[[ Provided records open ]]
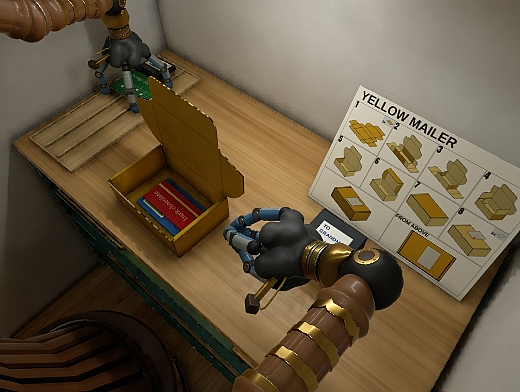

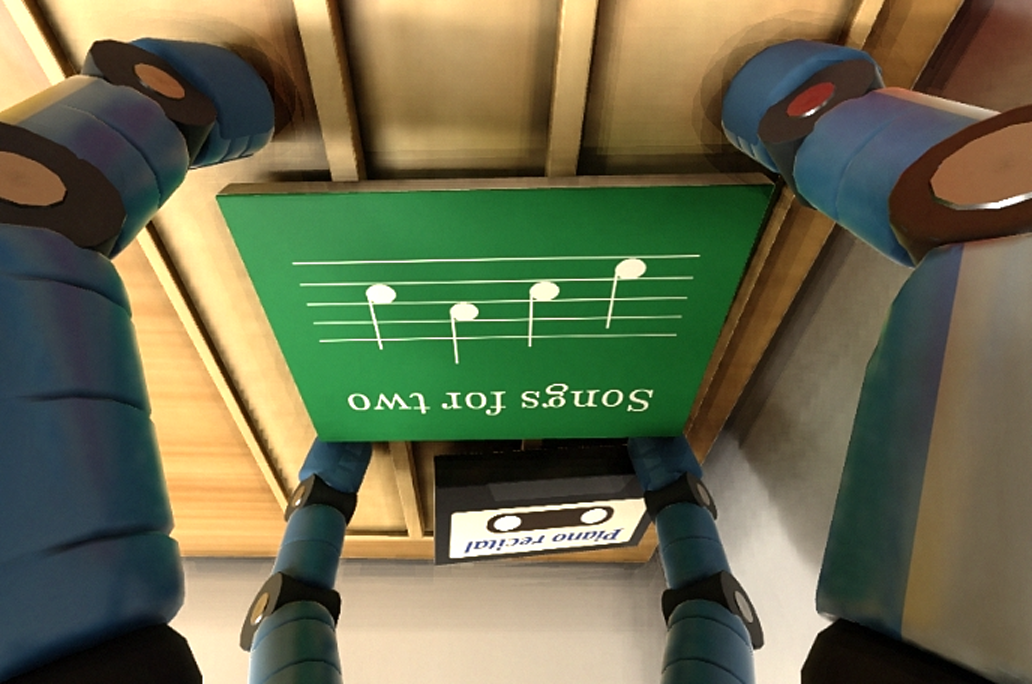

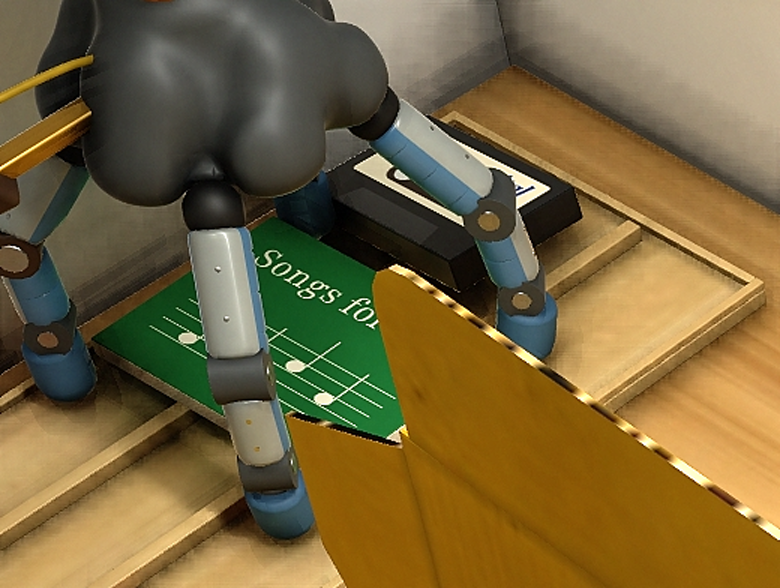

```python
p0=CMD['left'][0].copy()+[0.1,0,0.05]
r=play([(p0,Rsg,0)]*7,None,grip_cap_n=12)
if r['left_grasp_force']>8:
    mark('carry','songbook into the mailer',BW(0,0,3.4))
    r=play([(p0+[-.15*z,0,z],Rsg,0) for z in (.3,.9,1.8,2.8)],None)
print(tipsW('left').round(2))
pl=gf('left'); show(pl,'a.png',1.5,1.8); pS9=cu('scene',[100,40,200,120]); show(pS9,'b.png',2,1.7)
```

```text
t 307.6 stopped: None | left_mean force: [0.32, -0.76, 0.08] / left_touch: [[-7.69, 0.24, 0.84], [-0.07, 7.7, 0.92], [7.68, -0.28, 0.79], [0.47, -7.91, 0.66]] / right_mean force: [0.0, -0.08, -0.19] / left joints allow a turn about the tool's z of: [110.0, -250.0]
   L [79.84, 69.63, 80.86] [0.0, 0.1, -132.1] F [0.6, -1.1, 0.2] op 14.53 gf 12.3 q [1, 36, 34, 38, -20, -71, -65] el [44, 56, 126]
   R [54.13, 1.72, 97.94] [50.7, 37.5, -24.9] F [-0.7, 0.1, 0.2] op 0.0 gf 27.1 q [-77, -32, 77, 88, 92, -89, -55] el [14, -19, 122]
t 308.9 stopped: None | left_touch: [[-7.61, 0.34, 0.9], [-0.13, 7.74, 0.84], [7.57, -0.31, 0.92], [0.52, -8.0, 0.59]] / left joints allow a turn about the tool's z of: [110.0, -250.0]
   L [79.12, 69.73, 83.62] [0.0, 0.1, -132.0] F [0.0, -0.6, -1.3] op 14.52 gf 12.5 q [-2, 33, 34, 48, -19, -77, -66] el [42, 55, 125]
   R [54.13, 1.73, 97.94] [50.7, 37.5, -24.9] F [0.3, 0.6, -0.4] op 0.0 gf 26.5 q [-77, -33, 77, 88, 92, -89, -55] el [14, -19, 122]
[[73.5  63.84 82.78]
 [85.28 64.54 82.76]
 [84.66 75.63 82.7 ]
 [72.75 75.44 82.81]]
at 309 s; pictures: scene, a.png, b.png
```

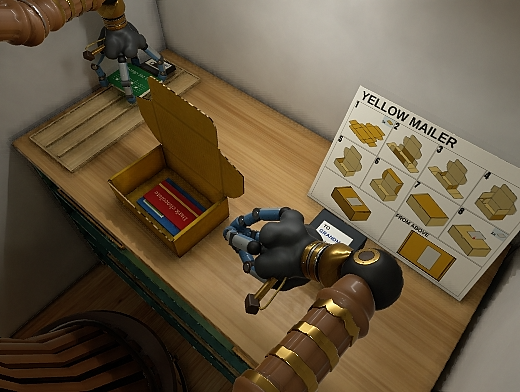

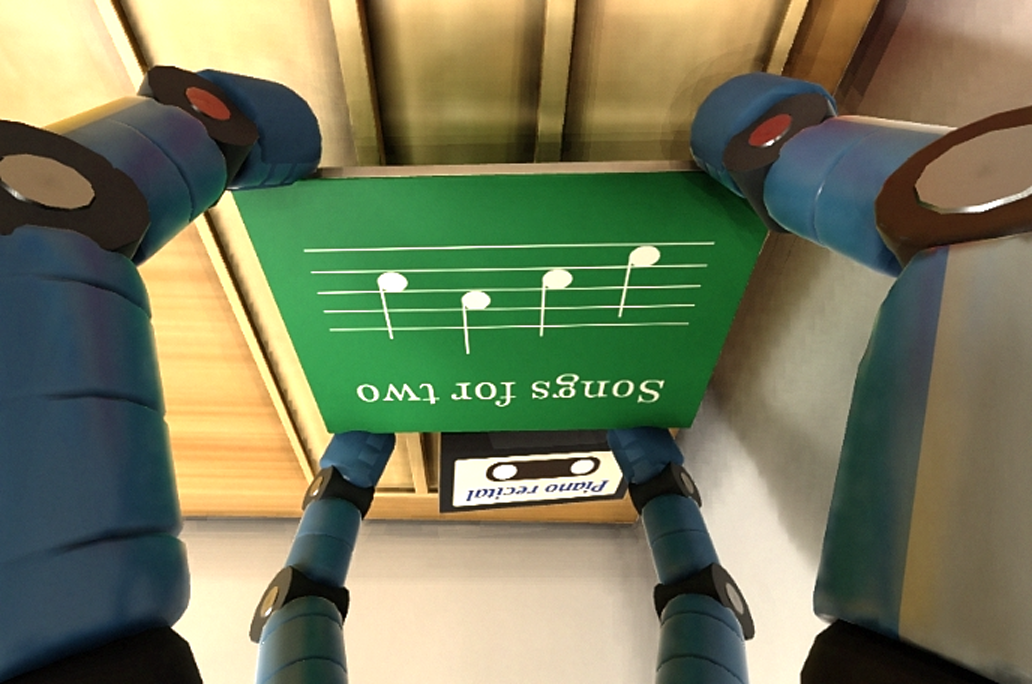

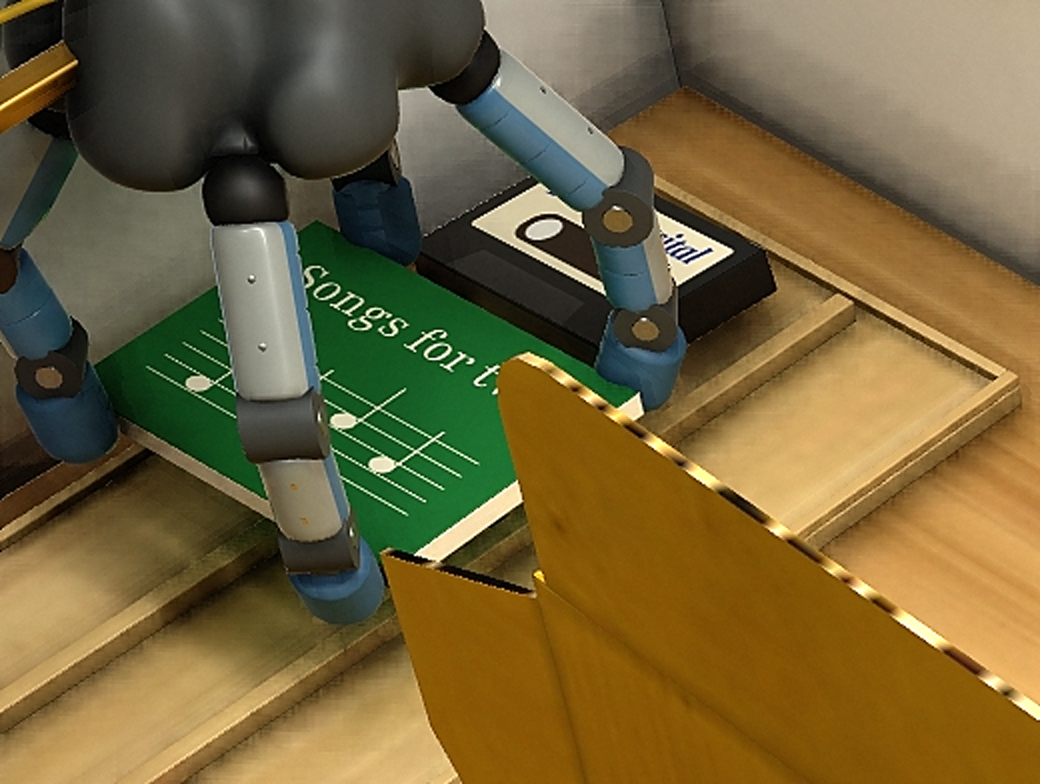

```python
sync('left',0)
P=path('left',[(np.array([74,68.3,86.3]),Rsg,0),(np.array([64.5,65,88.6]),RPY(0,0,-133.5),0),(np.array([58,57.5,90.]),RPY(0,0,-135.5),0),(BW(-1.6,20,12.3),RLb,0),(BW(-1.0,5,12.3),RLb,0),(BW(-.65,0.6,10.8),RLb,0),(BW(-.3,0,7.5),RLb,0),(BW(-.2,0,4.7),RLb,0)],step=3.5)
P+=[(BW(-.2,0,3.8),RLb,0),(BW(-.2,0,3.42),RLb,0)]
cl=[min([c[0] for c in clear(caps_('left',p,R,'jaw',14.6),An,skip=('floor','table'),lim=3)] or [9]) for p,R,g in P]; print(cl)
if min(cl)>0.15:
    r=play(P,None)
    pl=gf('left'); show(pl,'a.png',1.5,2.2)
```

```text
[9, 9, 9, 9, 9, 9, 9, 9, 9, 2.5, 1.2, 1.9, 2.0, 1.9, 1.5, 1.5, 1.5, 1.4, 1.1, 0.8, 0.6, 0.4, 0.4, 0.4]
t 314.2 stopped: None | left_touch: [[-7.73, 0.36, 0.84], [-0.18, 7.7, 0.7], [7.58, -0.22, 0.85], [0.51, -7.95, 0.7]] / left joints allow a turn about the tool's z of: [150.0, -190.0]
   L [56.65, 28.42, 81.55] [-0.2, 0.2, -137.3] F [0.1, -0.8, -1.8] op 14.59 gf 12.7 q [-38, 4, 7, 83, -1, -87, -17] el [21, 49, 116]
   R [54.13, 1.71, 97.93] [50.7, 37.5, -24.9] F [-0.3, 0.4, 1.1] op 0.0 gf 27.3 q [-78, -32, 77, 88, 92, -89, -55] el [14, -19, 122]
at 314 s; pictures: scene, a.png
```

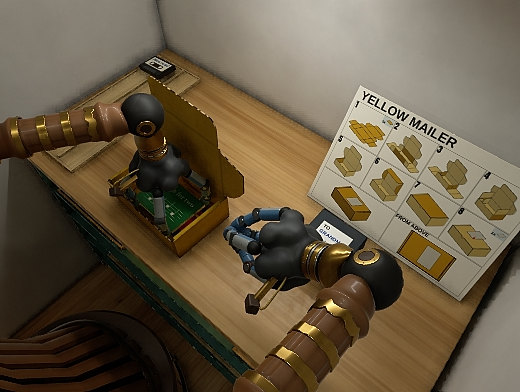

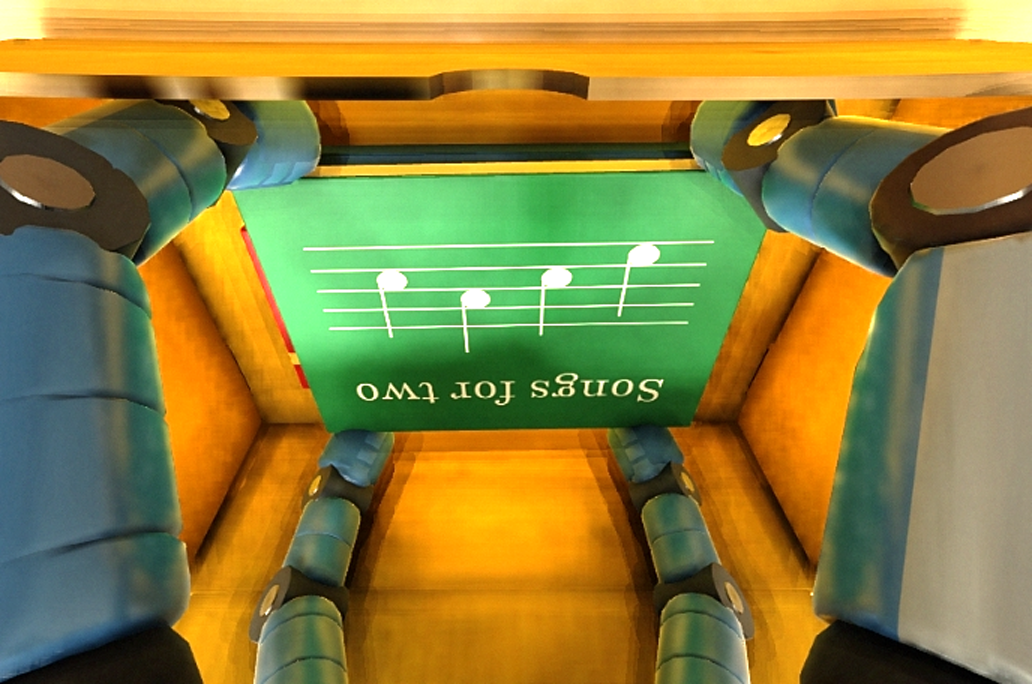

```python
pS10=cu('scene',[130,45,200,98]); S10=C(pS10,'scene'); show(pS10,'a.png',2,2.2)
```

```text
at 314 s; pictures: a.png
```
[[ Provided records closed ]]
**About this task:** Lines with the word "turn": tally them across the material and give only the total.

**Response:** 3